Probably easiest thing to do would be to create a thread during application start in Global.asax and have that listen to a synchronized in-memory queue (System.Collections.Generics.Queue). Have the thread open and own the lifetime of the file handle, only that thread can write to the file.
Client requests in ASP will lock the queue momentarily, push the new logging message onto the queue, then unlock.
The logger thread will poll the queue periodically for new messages - when messages arrive on the queue, the thread will read and dispatch the data in to the file.
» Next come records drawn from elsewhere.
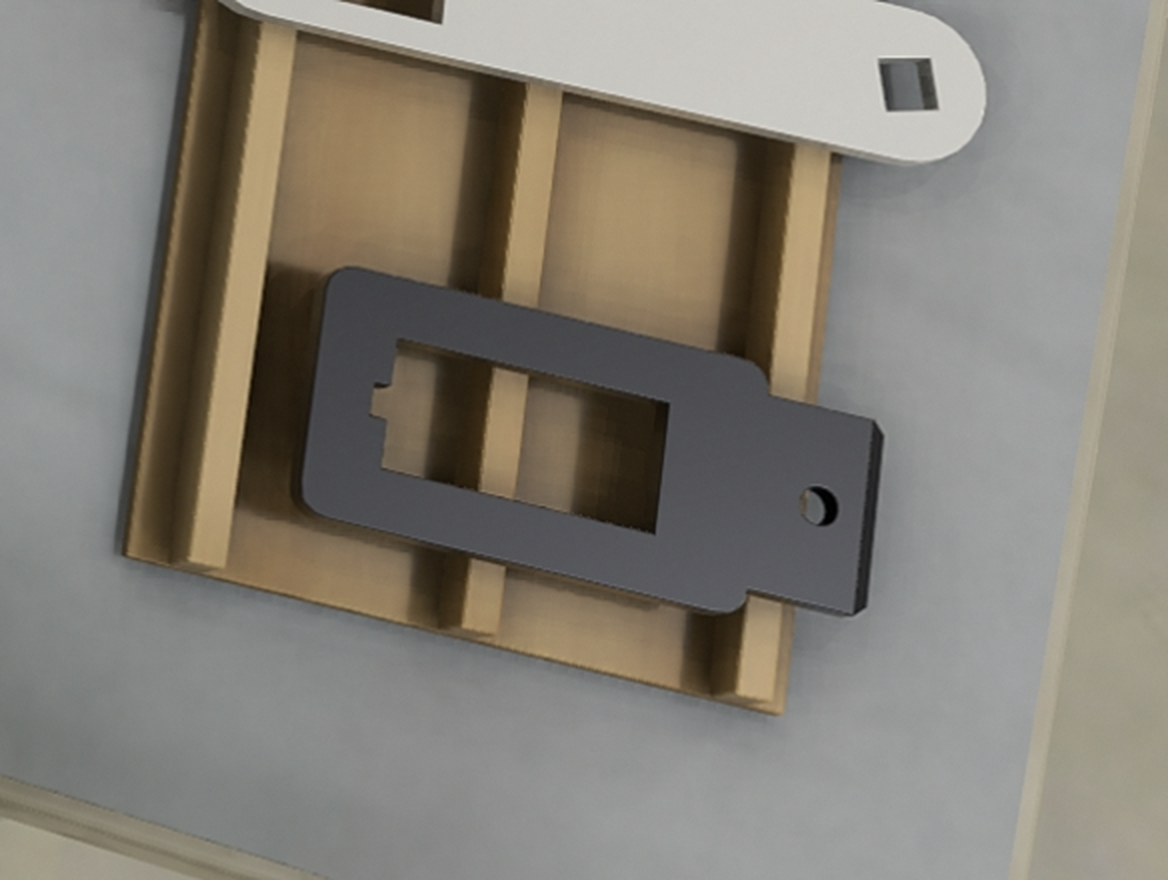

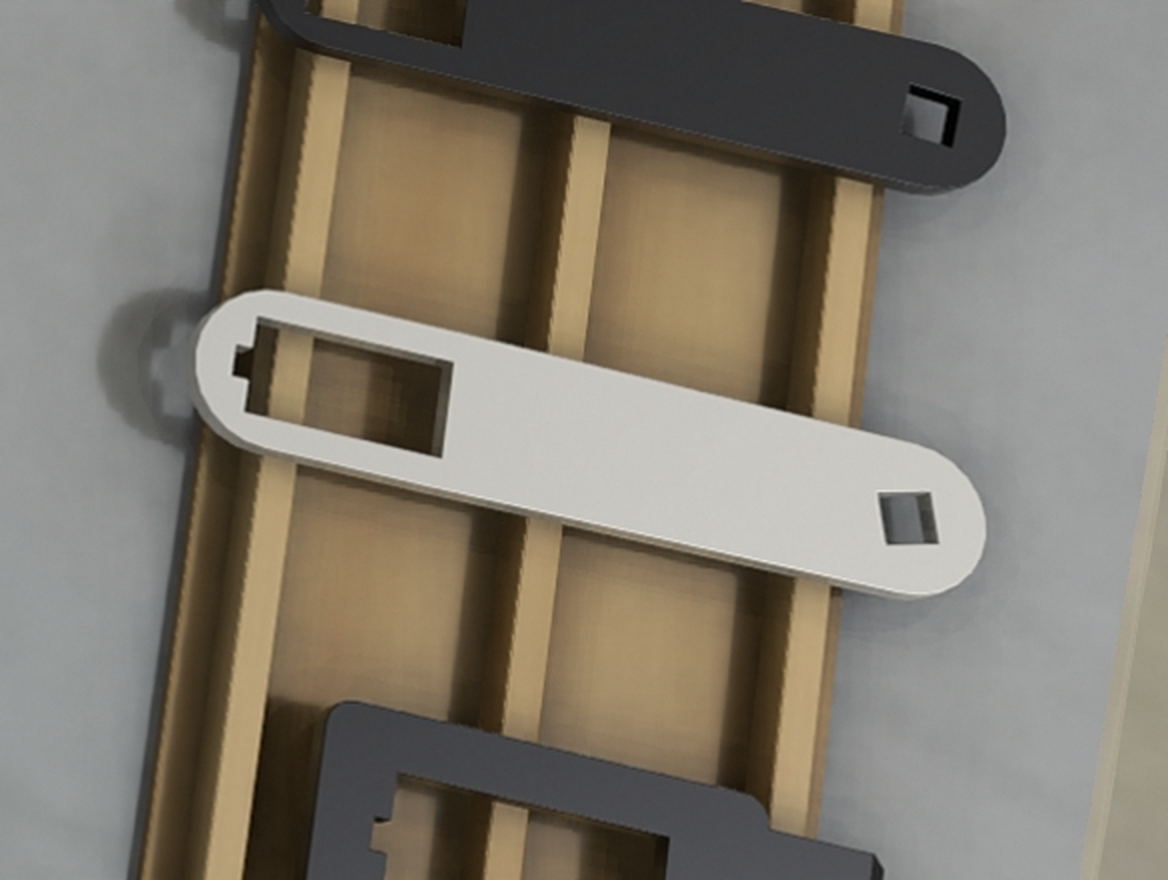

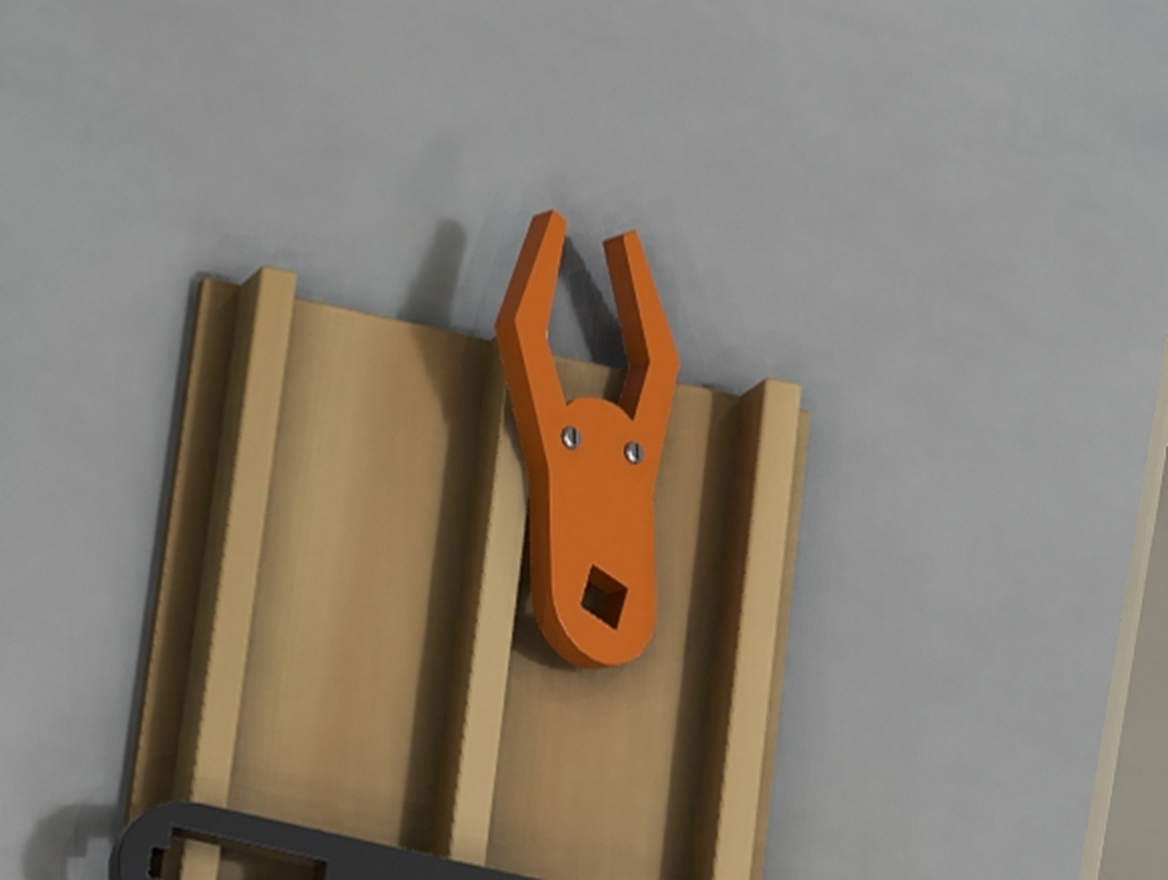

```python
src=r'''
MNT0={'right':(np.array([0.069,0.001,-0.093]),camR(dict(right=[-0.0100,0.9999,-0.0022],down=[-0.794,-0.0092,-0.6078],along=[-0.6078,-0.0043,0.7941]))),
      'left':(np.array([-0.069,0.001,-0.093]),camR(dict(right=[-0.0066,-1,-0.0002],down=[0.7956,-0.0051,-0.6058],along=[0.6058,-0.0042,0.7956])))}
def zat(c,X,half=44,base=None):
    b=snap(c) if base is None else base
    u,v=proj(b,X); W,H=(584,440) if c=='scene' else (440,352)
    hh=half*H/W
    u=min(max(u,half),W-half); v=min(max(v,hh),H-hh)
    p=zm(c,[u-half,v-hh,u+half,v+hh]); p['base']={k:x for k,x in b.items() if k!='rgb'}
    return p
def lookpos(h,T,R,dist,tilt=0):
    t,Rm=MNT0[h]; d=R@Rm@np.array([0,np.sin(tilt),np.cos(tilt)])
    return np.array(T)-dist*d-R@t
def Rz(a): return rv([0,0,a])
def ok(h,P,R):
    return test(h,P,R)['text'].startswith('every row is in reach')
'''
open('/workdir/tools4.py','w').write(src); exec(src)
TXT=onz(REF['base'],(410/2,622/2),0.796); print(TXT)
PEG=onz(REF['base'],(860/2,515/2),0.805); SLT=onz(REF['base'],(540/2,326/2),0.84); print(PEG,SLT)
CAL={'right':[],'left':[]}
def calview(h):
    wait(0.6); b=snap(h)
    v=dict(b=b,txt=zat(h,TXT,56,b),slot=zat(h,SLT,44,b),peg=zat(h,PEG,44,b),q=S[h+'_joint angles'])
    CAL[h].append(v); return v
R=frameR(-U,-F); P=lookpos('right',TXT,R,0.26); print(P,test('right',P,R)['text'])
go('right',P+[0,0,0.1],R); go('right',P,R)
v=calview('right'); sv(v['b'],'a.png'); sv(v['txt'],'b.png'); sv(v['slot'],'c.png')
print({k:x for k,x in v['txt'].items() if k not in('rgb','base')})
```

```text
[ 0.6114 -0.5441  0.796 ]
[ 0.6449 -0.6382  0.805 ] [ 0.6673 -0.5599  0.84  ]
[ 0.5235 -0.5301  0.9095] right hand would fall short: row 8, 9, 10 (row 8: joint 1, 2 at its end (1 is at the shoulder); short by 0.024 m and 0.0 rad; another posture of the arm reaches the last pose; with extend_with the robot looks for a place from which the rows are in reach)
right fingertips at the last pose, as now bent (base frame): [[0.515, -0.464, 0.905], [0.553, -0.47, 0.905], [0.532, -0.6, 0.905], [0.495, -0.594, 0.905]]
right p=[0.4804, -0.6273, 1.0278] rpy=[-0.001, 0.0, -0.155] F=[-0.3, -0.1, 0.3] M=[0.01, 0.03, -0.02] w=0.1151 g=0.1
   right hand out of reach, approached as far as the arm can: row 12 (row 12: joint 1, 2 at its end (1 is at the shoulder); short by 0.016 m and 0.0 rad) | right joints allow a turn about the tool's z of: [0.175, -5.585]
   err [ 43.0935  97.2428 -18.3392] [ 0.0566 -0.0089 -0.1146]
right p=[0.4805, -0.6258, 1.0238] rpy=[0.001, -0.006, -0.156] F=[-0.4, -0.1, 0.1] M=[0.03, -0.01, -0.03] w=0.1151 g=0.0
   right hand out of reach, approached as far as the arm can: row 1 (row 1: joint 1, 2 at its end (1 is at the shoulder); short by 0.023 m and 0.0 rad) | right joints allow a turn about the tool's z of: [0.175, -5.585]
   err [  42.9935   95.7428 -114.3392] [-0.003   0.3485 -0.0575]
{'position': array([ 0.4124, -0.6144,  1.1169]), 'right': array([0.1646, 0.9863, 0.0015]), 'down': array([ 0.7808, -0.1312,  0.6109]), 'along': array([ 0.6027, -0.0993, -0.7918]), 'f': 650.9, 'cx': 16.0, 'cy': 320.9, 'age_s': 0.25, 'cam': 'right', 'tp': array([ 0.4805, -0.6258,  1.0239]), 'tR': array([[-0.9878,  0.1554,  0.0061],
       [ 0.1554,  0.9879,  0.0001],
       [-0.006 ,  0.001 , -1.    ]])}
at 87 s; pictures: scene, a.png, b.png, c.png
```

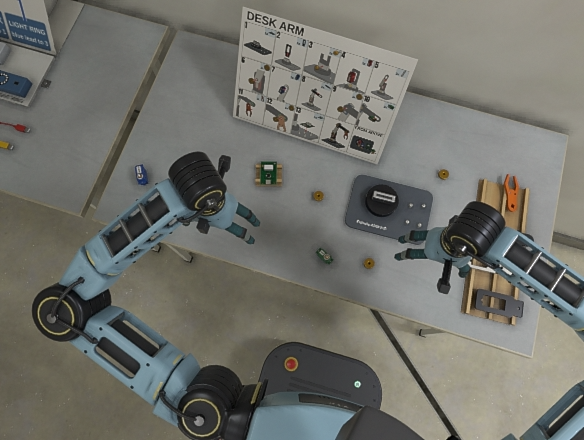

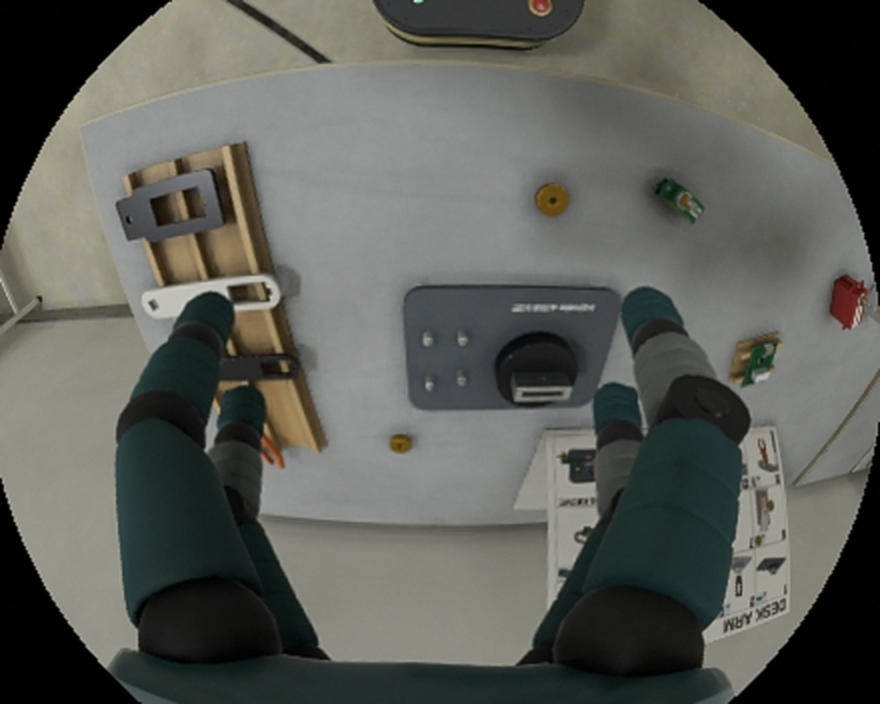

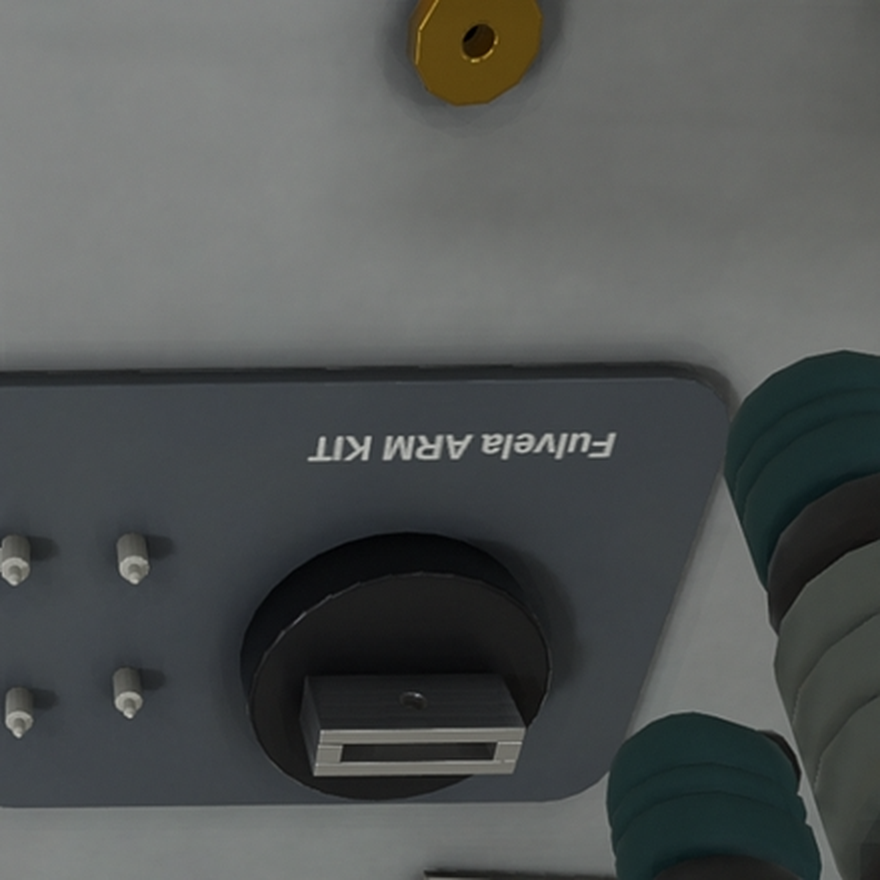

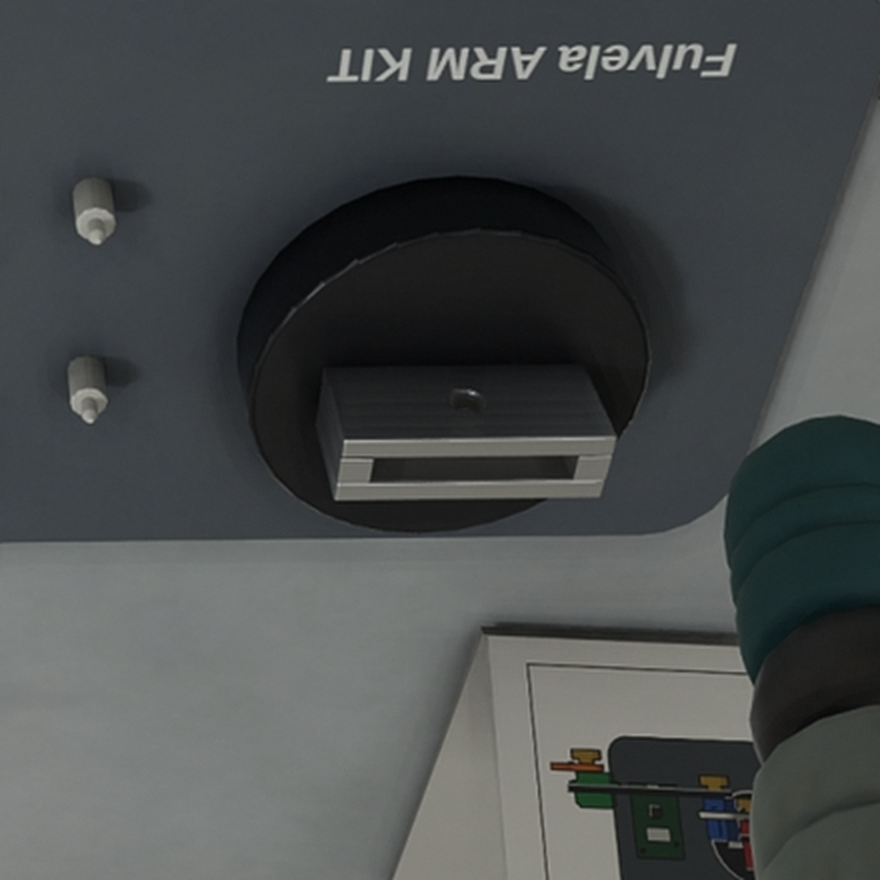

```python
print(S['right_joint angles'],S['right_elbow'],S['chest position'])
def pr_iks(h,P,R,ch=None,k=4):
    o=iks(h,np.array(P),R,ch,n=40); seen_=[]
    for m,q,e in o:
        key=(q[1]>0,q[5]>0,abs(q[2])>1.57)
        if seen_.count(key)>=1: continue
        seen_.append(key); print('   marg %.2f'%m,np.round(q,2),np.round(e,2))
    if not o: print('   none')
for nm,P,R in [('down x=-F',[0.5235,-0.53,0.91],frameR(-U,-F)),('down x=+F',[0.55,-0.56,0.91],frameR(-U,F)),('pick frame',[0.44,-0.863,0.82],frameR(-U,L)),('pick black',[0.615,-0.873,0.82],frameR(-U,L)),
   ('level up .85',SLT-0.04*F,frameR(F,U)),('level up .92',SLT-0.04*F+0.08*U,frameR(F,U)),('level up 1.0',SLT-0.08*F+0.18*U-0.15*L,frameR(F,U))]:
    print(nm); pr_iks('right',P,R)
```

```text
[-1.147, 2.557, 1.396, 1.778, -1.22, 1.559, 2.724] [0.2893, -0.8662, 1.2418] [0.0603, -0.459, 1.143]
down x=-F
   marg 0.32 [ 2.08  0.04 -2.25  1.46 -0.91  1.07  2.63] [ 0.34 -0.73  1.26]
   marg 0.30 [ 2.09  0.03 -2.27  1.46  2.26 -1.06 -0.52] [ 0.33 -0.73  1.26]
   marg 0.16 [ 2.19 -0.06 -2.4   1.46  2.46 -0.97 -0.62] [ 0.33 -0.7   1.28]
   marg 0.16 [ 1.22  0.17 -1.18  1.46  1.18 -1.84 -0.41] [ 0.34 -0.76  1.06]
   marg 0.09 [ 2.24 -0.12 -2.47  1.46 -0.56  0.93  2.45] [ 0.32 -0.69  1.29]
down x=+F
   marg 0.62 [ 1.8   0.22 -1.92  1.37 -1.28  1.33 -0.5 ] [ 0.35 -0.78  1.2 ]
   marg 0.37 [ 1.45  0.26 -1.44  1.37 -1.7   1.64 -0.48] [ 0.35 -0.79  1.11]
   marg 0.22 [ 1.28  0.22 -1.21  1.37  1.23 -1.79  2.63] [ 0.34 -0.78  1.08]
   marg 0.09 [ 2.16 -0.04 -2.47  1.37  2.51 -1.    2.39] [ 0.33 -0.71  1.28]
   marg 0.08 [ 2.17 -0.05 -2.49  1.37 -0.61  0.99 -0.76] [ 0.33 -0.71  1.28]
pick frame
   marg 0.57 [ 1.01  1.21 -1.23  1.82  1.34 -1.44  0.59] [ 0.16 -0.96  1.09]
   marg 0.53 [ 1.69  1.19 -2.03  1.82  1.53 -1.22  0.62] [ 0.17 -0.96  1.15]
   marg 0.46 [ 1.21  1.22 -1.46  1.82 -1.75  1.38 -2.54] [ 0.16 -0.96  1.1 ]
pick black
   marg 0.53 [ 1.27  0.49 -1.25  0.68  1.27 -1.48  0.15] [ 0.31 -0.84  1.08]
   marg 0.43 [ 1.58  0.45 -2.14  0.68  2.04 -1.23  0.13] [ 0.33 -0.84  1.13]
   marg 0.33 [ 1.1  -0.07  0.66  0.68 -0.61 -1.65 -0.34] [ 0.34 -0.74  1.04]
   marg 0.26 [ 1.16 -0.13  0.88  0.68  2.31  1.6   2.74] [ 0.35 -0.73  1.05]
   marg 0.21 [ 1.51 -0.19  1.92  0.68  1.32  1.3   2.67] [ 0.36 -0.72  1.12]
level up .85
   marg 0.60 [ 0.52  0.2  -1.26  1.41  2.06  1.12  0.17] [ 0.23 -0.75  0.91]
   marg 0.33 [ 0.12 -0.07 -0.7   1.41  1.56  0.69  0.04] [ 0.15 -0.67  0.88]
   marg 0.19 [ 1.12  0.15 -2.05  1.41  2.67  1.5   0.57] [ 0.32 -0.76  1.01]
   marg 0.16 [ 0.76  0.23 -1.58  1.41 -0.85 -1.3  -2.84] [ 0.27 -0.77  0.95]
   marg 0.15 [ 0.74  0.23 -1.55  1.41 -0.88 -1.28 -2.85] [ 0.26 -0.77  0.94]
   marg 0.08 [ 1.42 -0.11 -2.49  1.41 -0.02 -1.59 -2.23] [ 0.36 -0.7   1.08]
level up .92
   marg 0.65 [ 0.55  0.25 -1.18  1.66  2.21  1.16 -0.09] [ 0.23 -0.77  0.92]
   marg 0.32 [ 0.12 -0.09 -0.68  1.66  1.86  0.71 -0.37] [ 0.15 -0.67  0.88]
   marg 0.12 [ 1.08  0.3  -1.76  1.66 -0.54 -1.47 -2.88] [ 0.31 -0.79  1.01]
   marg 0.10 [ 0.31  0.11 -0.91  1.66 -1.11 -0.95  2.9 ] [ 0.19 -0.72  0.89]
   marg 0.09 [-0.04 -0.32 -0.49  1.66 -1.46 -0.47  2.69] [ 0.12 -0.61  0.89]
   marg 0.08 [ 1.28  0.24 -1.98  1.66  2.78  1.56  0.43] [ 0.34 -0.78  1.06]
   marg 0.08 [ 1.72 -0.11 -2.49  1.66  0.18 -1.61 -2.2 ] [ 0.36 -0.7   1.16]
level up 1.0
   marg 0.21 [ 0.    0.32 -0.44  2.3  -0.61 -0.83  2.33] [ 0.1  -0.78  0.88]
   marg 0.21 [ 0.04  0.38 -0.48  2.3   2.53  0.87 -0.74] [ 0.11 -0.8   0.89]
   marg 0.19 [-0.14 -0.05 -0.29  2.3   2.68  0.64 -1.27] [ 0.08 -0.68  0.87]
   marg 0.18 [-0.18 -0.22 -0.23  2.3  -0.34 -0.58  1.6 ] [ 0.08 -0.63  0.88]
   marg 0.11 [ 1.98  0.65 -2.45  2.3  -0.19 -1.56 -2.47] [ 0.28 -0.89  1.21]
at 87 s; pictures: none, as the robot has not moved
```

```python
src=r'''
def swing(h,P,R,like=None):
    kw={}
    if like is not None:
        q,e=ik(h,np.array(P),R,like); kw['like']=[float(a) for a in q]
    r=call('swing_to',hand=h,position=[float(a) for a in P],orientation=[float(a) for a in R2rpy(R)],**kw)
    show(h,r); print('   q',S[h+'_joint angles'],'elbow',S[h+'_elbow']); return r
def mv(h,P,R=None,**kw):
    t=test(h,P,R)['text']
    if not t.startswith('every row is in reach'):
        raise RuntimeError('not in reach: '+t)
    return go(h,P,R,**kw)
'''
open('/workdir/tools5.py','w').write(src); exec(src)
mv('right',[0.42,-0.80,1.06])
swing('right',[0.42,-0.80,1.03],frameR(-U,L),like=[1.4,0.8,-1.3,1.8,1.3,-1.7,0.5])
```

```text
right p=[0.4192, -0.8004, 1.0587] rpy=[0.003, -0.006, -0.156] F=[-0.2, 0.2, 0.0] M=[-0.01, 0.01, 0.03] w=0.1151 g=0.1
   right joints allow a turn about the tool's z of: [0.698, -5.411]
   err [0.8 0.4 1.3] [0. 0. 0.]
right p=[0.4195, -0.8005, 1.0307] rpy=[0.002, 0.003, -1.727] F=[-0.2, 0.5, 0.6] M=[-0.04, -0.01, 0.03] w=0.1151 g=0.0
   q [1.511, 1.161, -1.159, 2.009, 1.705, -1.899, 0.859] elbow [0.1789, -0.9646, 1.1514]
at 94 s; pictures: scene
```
To know what I am trying to do in my code, following is the singletone class I have implemented in C#
public sealed class FileWriteTest
{
private static volatile FileWriteTest instance;
private static object syncRoot = new Object();
private static Queue logMessages = new Queue();
private static ErrorLogger oNetLogger = new ErrorLogger();
private FileWriteTest() { }
public static FileWriteTest Instance
{
get
{
if (instance == null)
{
lock (syncRoot)
{
if (instance == null)
{
instance = new FileWriteTest();
Thread MyThread = new Thread(new ThreadStart(StartCollectingLogs));
MyThread.Start();
}
}
}
return instance;
}
}
private static void StartCollectingLogs()
{
//Infinite loop
while (true)
{
cdoLogMessage objMessage = new cdoLogMessage();
if (logMessages.Count != 0)
{
objMessage = (cdoLogMessage)logMessages.Dequeue();
oNetLogger.WriteLog(objMessage.LogText, objMessage.SeverityLevel);
}
}
}
public void WriteLog(string logText, SeverityLevel errorSeverity)
{
cdoLogMessage objMessage = new cdoLogMessage();
objMessage.LogText = logText;
objMessage.SeverityLevel = errorSeverity;
logMessages.Enqueue(objMessage);
}
}
When I run this code in debug mode (simulates just one user access), I get the error "stack overflow" at the line where queue is dequeued.
Note: In the above code ErrorLogger is a class that has code to write to the File. objMessage is an entity class to carry the log message.
Alternatively, you might want to do error logging into the database (if you're using one)
Koth,
I have implemented Mutex lock, which has removed the "stack overflow" error. I yet have to do a load testing before I can conclude whether it is working fine in all cases.
I was reading about Mutex objets in one of the websites, which says that Mutex affects the performance. I want to know one thing with putting lock through Mutex.
Suppose User Process1 is writing to a file and at the same time User Process2 tries to write to the same file. Since Process1 has put a lock on the code block, will Process2 will keep trying or just die after the first attempet iteself.?
thanks
pradeep_tp
It will wait until the mutex is released....
Joel: When you say "queue line" do you
mean creating a separate thread that
runs in a loop to keep checking the
queue as well as write to a file when
it is not locked?
Yeah, that's basically what I was thinking. Have another thread that has a while loop until it can get access to the file and save, then end.
But you would have to do it in a way where the first thread to start looking gets access first. Which is why I say queue.